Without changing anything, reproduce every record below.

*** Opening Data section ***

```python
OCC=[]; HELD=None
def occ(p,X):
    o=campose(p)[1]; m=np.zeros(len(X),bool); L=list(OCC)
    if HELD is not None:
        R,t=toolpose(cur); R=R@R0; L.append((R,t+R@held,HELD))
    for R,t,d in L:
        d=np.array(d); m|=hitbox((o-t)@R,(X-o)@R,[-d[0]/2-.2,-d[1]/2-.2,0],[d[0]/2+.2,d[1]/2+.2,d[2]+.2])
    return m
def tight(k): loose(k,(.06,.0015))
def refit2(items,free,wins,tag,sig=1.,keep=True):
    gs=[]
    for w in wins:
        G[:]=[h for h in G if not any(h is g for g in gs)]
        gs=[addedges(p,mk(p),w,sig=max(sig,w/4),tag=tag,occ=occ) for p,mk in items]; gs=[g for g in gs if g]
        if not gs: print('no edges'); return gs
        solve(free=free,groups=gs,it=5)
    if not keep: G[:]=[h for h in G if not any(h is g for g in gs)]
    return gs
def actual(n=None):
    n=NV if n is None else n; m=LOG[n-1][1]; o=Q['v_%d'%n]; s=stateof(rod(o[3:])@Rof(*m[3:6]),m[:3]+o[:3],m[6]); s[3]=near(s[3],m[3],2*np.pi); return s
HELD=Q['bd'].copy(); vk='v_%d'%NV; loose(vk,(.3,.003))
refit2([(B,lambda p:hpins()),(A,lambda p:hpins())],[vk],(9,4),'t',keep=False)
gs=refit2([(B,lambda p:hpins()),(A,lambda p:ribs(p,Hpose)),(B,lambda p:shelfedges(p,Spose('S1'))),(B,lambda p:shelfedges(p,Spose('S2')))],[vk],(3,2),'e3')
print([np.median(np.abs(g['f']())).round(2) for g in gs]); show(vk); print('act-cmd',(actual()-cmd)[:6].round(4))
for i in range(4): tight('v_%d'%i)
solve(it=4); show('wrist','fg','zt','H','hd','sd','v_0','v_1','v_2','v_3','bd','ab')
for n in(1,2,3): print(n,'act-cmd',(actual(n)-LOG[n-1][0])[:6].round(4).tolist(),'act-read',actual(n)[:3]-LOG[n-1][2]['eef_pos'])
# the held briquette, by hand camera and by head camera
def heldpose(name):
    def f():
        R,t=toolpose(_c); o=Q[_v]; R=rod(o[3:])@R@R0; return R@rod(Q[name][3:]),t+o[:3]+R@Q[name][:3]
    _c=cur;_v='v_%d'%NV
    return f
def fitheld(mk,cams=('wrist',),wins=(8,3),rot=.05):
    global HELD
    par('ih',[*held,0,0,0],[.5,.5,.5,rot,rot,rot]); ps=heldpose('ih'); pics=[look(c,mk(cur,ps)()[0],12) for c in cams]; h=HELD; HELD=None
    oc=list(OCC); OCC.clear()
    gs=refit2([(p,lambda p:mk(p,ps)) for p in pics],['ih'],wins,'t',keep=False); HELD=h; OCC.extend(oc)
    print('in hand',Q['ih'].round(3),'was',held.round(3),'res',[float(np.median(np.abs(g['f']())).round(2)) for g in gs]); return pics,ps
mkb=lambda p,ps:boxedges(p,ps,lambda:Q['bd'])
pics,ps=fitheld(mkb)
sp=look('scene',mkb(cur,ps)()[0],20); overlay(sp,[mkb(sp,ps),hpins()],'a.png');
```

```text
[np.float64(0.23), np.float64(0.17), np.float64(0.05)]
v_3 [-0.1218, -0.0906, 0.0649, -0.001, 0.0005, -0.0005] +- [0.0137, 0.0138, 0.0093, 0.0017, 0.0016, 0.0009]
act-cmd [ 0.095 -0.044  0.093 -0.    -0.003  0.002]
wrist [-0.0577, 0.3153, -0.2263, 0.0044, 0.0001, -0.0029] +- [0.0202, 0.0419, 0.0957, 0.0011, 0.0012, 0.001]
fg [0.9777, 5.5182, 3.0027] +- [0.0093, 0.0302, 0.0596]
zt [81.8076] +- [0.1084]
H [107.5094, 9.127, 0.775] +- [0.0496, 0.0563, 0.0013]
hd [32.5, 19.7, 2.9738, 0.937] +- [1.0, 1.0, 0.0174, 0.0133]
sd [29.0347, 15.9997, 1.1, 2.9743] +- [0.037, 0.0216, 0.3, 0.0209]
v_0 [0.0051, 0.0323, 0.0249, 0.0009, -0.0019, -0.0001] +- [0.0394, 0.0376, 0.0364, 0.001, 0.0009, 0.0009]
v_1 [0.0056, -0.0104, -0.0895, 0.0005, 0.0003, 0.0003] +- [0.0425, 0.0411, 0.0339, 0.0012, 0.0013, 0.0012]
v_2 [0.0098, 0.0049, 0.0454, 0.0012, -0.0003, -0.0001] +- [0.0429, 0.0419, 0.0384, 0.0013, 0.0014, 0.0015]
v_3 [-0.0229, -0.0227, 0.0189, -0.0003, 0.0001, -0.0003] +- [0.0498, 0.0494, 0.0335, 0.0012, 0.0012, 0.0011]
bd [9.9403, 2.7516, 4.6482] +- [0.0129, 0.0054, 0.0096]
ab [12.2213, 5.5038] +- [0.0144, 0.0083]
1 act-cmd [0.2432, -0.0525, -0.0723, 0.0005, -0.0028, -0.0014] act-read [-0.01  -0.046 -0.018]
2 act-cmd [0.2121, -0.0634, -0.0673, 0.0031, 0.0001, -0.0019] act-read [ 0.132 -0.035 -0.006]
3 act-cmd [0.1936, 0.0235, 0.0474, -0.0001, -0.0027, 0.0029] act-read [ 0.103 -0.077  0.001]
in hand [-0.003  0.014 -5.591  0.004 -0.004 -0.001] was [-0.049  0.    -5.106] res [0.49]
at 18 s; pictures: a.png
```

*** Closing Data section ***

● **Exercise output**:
```python
OCC=[]; HELD=None
def occ(p,X):
    o=campose(p)[1]; m=np.zeros(len(X),bool); L=list(OCC)
    if HELD is not None:
        R,t=toolpose(cur); R=R@R0; L.append((R,t+R@held,HELD))
    for R,t,d in L:
        d=np.array(d); m|=hitbox((o-t)@R,(X-o)@R,[-d[0]/2-.2,-d[1]/2-.2,0],[d[0]/2+.2,d[1]/2+.2,d[2]+.2])
    return m
def tight(k): loose(k,(.06,.0015))
def refit2(items,free,wins,tag,sig=1.,keep=True):
    gs=[]
    for w in wins:
        G[:]=[h for h in G if not any(h is g for g in gs)]
        gs=[addedges(p,mk(p),w,sig=max(sig,w/4),tag=tag,occ=occ) for p,mk in items]; gs=[g for g in gs if g]
        if not gs: print('no edges'); return gs
        solve(free=free,groups=gs,it=5)
    if not keep: G[:]=[h for h in G if not any(h is g for g in gs)]
    return gs
def actual(n=None):
    n=NV if n is None else n; m=LOG[n-1][1]; o=Q['v_%d'%n]; s=stateof(rod(o[3:])@Rof(*m[3:6]),m[:3]+o[:3],m[6]); s[3]=near(s[3],m[3],2*np.pi); return s
HELD=Q['bd'].copy(); vk='v_%d'%NV; loose(vk,(.3,.003))
refit2([(B,lambda p:hpins()),(A,lambda p:hpins())],[vk],(9,4),'t',keep=False)
gs=refit2([(B,lambda p:hpins()),(A,lambda p:ribs(p,Hpose)),(B,lambda p:shelfedges(p,Spose('S1'))),(B,lambda p:shelfedges(p,Spose('S2')))],[vk],(3,2),'e3')
print([np.median(np.abs(g['f']())).round(2) for g in gs]); show(vk); print('act-cmd',(actual()-cmd)[:6].round(4))
for i in range(4): tight('v_%d'%i)
solve(it=4); show('wrist','fg','zt','H','hd','sd','v_0','v_1','v_2','v_3','bd','ab')
for n in(1,2,3): print(n,'act-cmd',(actual(n)-LOG[n-1][0])[:6].round(4).tolist(),'act-read',actual(n)[:3]-LOG[n-1][2]['eef_pos'])
# the held briquette, by hand camera and by head camera
def heldpose(name):
    def f():
        R,t=toolpose(_c); o=Q[_v]; R=rod(o[3:])@R@R0; return R@rod(Q[name][3:]),t+o[:3]+R@Q[name][:3]
    _c=cur;_v='v_%d'%NV
    return f
def fitheld(mk,cams=('wrist',),wins=(8,3),rot=.05):
    global HELD
    par('ih',[*held,0,0,0],[.5,.5,.5,rot,rot,rot]); ps=heldpose('ih'); pics=[look(c,mk(cur,ps)()[0],12) for c in cams]; h=HELD; HELD=None
    oc=list(OCC); OCC.clear()
    gs=refit2([(p,lambda p:mk(p,ps)) for p in pics],['ih'],wins,'t',keep=False); HELD=h; OCC.extend(oc)
    print('in hand',Q['ih'].round(3),'was',held.round(3),'res',[float(np.median(np.abs(g['f']())).round(2)) for g in gs]); return pics,ps
mkb=lambda p,ps:boxedges(p,ps,lambda:Q['bd'])
pics,ps=fitheld(mkb)
sp=look('scene',mkb(cur,ps)()[0],20); overlay(sp,[mkb(sp,ps),hpins()],'a.png');
```

```text
[np.float64(0.23), np.float64(0.17), np.float64(0.05)]
v_3 [-0.1218, -0.0906, 0.0649, -0.001, 0.0005, -0.0005] +- [0.0137, 0.0138, 0.0093, 0.0017, 0.0016, 0.0009]
act-cmd [ 0.095 -0.044  0.093 -0.    -0.003  0.002]
wrist [-0.0577, 0.3153, -0.2263, 0.0044, 0.0001, -0.0029] +- [0.0202, 0.0419, 0.0957, 0.0011, 0.0012, 0.001]
fg [0.9777, 5.5182, 3.0027] +- [0.0093, 0.0302, 0.0596]
zt [81.8076] +- [0.1084]
H [107.5094, 9.127, 0.775] +- [0.0496, 0.0563, 0.0013]
hd [32.5, 19.7, 2.9738, 0.937] +- [1.0, 1.0, 0.0174, 0.0133]
sd [29.0347, 15.9997, 1.1, 2.9743] +- [0.037, 0.0216, 0.3, 0.0209]
v_0 [0.0051, 0.0323, 0.0249, 0.0009, -0.0019, -0.0001] +- [0.0394, 0.0376, 0.0364, 0.001, 0.0009, 0.0009]
v_1 [0.0056, -0.0104, -0.0895, 0.0005, 0.0003, 0.0003] +- [0.0425, 0.0411, 0.0339, 0.0012, 0.0013, 0.0012]
v_2 [0.0098, 0.0049, 0.0454, 0.0012, -0.0003, -0.0001] +- [0.0429, 0.0419, 0.0384, 0.0013, 0.0014, 0.0015]
v_3 [-0.0229, -0.0227, 0.0189, -0.0003, 0.0001, -0.0003] +- [0.0498, 0.0494, 0.0335, 0.0012, 0.0012, 0.0011]
bd [9.9403, 2.7516, 4.6482] +- [0.0129, 0.0054, 0.0096]
ab [12.2213, 5.5038] +- [0.0144, 0.0083]
1 act-cmd [0.2432, -0.0525, -0.0723, 0.0005, -0.0028, -0.0014] act-read [-0.01  -0.046 -0.018]
2 act-cmd [0.2121, -0.0634, -0.0673, 0.0031, 0.0001, -0.0019] act-read [ 0.132 -0.035 -0.006]
3 act-cmd [0.1936, 0.0235, 0.0474, -0.0001, -0.0027, 0.0029] act-read [ 0.103 -0.077  0.001]
in hand [-0.003  0.014 -5.591  0.004 -0.004 -0.001] was [-0.049  0.    -5.106] res [0.49]
at 18 s; pictures: a.png
```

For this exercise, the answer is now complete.